A Bottle of Life
Here in America, because we all seem to have so much, we take so much for granted. It’s not our fault, it’s just the way it is and we earned it.
This past week we couldn’t help but watch the mass destruction and suffering of the Haitian people after an earthquake left their country in ruins. This is a country where the people themselves are their own worst enemy. One feels so sorry for them, mainly because they cannot take care of themselves and most of them don’t know how.
We’ve all arrived back at the pickup on a hot day and looked around for a bottle of water. When there was one left under the seat, we thought it was ok but not the best it could have been. It saved us for the moment, or until we got home for a “frosty treat,” and it wasn’t life or death.
This past week in Haiti, it was life or death. A bottle of water saved numerous children. What we all take for granted here in America has been in the past week a bottle of life to a child or an elderly person – the innocent ones in the devastation.
Last year Americans spent over $11 billion on over eight billion gallons of bottled water. Then we tossed over 22 billion empty plastic bottles in the trash. We consumed more than 70 million bottles of water each day in the U.S. and it took over 1.5 million barrels of oil to produce the plastic bottles in the course of one year. I wonder how many cubic yards of crushed plastic bottles go into our landfills every day?

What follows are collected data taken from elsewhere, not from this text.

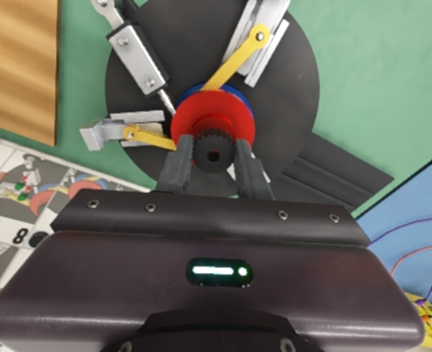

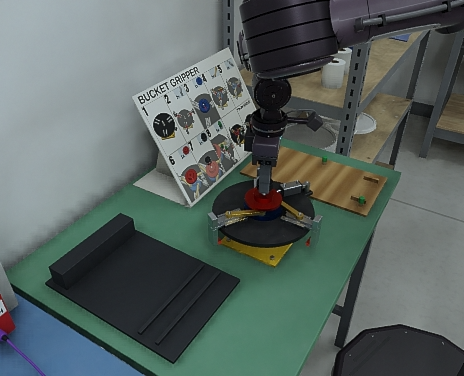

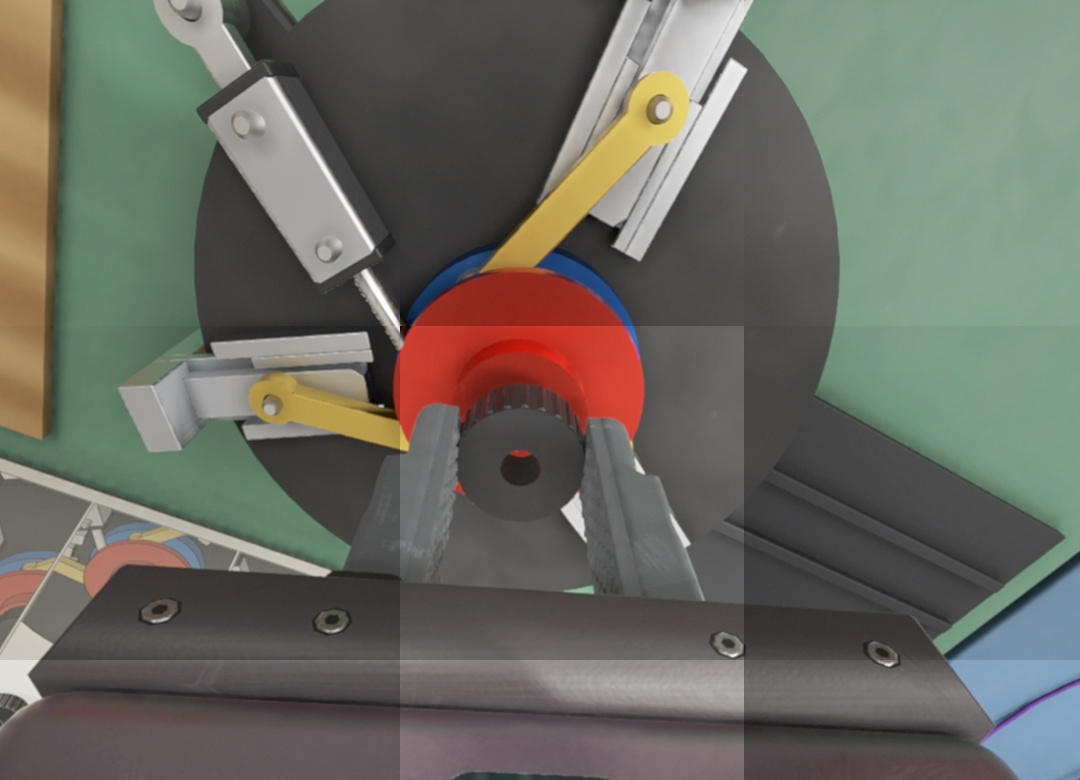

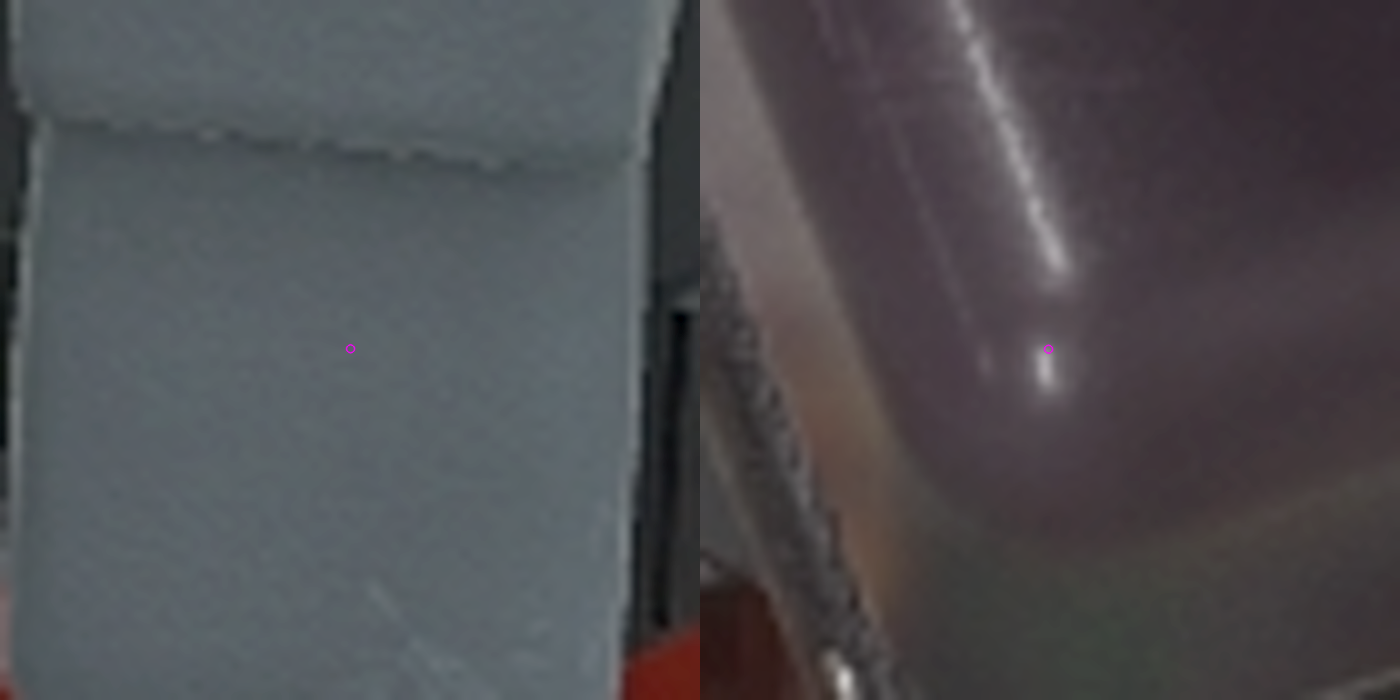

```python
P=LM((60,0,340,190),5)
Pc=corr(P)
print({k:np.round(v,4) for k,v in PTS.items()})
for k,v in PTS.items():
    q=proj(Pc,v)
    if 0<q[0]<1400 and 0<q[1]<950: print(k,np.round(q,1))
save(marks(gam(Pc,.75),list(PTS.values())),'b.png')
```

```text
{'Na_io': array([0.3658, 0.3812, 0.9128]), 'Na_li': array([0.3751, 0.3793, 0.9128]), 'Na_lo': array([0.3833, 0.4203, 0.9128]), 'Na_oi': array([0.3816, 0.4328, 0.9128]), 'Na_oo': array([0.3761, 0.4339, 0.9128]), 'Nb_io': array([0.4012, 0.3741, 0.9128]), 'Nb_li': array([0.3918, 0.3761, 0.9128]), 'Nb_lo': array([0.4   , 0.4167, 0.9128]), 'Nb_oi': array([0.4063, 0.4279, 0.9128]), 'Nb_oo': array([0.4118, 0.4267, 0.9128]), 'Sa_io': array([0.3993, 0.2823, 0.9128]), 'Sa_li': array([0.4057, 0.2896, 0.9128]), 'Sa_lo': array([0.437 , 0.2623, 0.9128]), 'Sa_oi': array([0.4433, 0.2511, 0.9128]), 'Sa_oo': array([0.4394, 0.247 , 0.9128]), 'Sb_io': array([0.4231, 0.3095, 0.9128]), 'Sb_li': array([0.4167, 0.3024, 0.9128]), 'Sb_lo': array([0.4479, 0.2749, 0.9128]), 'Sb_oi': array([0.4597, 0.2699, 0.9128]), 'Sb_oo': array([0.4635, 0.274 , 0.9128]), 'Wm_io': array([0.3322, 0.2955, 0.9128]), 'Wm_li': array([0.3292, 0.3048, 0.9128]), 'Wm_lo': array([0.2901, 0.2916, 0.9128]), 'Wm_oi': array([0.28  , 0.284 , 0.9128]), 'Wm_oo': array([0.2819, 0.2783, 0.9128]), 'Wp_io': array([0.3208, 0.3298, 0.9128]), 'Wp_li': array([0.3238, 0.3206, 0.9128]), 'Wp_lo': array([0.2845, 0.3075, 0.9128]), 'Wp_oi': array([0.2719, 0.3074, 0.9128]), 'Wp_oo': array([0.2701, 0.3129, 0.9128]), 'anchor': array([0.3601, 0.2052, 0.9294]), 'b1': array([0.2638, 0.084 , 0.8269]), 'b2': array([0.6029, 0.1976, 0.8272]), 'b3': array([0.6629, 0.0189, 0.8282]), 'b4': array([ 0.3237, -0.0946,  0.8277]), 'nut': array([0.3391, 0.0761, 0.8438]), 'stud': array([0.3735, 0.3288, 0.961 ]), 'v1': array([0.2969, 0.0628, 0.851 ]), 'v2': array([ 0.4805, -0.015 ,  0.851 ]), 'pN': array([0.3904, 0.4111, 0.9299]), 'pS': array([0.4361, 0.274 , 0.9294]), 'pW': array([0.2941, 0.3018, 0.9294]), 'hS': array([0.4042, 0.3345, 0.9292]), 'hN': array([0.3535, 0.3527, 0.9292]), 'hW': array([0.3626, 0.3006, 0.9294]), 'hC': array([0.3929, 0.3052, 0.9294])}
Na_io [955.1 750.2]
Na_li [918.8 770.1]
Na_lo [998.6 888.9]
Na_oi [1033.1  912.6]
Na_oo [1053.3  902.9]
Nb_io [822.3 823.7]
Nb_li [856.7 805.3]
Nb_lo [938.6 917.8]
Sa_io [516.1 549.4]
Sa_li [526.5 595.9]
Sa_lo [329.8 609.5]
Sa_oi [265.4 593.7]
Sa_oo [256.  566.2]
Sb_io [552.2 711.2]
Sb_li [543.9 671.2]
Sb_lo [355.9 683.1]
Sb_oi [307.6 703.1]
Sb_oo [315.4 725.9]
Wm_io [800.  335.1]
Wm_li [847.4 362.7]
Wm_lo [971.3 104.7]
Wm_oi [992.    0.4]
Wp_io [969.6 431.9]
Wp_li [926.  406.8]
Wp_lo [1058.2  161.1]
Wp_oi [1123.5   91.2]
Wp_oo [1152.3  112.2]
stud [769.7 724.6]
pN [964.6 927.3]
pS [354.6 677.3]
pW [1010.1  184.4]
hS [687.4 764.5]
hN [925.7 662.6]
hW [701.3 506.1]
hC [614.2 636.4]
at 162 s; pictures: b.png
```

Another surprising fact is that over 40 percent of bottled water started out as the same tap water we get at home. It all goes back to convenience, doesn’t it?
Hey, how about the Senate race in Massachusetts this past week? It couldn’t have come at a better time. There certainly will be some interesting stories coming out of Washington, D.C. in upcoming weeks.
The right to vote is one of America’s greatest rights for true freedom, another one of those issues we take for granted. The wayward course of Congress was changed overnight and not a shot was fired. Hopefully all in Congress have learned the citizens of this country will only take so much closed-door politics, and this was just the first step in cleaning House and Senate.
Some back East are saying the Democrats didn’t run a good campaign or didn’t have the right person for the job, which is “bunk.” The issues of closed-door politics, health care, cap and trade, overspending and taxing and buying votes is what defeated the Democratic candidate. The independents and disgruntled Democrats who wanted to send a message to Washington won the election. The Republicans and all members of Congress need to remember the intensity of anger toward Washington the voters in Massachusetts felt. We in Wyoming need to remember that if the whole country had listened to Wyoming’s Congressional delegation, we wouldn’t have been in this fix.